Os dois irmãos decidem ir. Nisso, escutam alguém batendo palmas na porta da casa e logo reconhecem o primo, filho do irmão do pai, dizendo que o tio tinha determinado que ele e o irmão fossem para Brasília. “Alguém quer ir junto?”, perguntou o rapaz.
Vão os quatro para a manifestação de janeiro de 2023 e os quatro foram presos.
E aí eu pergunto: o que levou um corretor de seguros lá de Balneário Camboriú, como eu, para Brasília; um cantor de Blumenau como o Sotero; ou um madeireiro lá do Pará?
São muitas coincidências.
A gente sabe que precisa honrar a Deus, agradecer, porque a gente faz parte de um chamado.
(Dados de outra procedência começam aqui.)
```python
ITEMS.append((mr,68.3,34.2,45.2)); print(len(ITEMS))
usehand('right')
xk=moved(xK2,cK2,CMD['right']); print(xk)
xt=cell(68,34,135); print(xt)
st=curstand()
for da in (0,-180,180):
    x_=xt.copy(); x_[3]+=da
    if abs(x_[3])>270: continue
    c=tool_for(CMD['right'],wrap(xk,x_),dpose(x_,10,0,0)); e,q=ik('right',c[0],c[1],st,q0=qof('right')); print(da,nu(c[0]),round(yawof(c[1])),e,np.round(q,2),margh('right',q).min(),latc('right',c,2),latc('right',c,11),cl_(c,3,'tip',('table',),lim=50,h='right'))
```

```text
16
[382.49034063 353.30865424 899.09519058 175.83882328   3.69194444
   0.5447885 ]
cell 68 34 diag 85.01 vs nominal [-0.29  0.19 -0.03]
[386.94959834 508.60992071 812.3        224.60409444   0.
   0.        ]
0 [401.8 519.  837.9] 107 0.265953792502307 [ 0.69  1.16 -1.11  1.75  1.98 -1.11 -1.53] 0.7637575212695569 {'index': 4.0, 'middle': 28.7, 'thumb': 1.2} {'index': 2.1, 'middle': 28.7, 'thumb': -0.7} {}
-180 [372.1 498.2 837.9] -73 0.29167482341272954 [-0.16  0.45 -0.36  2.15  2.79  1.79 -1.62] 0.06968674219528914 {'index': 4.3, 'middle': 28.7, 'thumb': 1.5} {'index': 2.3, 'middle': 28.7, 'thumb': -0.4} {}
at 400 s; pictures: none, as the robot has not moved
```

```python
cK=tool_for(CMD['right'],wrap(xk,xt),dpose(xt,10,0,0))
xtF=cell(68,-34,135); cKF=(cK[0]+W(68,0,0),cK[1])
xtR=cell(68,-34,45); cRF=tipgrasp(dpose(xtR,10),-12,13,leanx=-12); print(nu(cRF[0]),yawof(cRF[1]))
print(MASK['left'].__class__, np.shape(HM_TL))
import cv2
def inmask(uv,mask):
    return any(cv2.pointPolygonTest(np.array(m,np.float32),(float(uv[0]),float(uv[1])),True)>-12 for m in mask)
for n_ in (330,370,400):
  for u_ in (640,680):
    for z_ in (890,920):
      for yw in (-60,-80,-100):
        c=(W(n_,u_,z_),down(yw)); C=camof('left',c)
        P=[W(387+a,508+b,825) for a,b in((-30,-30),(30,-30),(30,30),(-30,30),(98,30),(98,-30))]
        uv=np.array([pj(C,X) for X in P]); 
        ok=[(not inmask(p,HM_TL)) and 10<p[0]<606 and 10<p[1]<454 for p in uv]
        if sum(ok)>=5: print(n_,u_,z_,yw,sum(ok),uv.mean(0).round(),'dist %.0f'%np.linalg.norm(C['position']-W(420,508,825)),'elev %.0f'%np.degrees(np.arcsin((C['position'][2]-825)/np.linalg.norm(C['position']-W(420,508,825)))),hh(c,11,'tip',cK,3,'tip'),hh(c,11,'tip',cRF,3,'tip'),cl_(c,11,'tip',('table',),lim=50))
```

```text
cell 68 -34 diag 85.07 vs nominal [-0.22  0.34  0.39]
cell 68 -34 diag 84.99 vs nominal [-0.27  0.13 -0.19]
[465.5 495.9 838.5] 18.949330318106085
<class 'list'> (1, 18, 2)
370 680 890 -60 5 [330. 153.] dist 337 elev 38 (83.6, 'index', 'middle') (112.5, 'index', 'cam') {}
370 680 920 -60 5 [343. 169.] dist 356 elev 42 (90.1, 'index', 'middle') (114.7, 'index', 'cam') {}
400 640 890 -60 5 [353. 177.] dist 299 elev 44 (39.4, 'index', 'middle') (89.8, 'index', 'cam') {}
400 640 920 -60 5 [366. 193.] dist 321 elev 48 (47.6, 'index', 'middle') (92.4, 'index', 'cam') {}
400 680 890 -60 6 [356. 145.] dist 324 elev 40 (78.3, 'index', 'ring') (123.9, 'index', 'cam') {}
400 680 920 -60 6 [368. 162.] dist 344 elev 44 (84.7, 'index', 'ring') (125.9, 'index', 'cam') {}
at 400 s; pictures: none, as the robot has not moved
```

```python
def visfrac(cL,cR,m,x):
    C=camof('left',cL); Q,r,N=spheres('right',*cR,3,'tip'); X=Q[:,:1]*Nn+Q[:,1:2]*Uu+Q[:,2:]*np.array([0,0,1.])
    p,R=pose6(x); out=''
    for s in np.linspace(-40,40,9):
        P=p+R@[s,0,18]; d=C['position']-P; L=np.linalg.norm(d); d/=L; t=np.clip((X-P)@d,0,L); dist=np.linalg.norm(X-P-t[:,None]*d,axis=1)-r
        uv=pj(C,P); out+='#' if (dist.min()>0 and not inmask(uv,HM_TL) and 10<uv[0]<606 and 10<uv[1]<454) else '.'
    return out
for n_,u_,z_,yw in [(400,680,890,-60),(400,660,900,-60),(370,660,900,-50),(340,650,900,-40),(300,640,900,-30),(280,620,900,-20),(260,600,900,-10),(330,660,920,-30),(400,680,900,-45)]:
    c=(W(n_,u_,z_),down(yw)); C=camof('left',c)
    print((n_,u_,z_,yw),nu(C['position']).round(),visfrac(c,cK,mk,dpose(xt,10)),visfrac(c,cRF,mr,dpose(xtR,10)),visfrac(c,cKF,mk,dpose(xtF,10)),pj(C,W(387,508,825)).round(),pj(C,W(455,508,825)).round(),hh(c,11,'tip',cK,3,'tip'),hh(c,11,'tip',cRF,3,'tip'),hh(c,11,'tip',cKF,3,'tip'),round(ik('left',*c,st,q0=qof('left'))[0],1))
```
Ninguém aqui quer se engrandecer, muito pelo contrário: a gente só se sente engrandecido pela oportunidade de servir o Brasil para uma transformação. O grande “cara” do chamado é o cara que a gente segue desde o berço.”
Muitas histórias foram contadas nas celas. Esse é um relato de Robson narrado por Gilberto Ackermann à jornalista. No Complexo Penitenciário Papuda surgiram muitas amizades desde o 08.01.2023, quando o Governo Lula levou para dentro mais de mil pessoas que se manifestavam em Brasília.
Mario Santos
Sinto muita gratidão pelos manifestantes que estavam no 8/01 e sinto que nós brasileiros temos uma dívida com os presos e refugiados, faço oque posso pra ajudar algum desses heróis, mesmo que seja com uma palavra de conforto, de carinho.
Fabiana
O chamado de Deus… Que história impactante. Um dia todas essas pessoas serão honradas. Todas são heróis desse tempo. Que o dia do reconhecimento cheguei logo.
Patriota SC
Sou presa política do dia 09/01/23 (acampamento) naquela fatídica noite tivemos várias chances de fugir, mas pensava “não encostei nen na poeira , pq iriam me prender ? Não sou bandida!” Ledo engano . Tbm estive lá dentro (colmeia) por 12 dias e conheci mulheres de um coração e caráter gigantesco, todas com sentimento de chamado! Artesãs, costureiras, cabeleireiras, mães de crianças com problemas de saúde, MISSIONÁRIA, 2 PASTORAS, E 6 FRERAS … todas com sentimento que precisava ir até Brasília !!!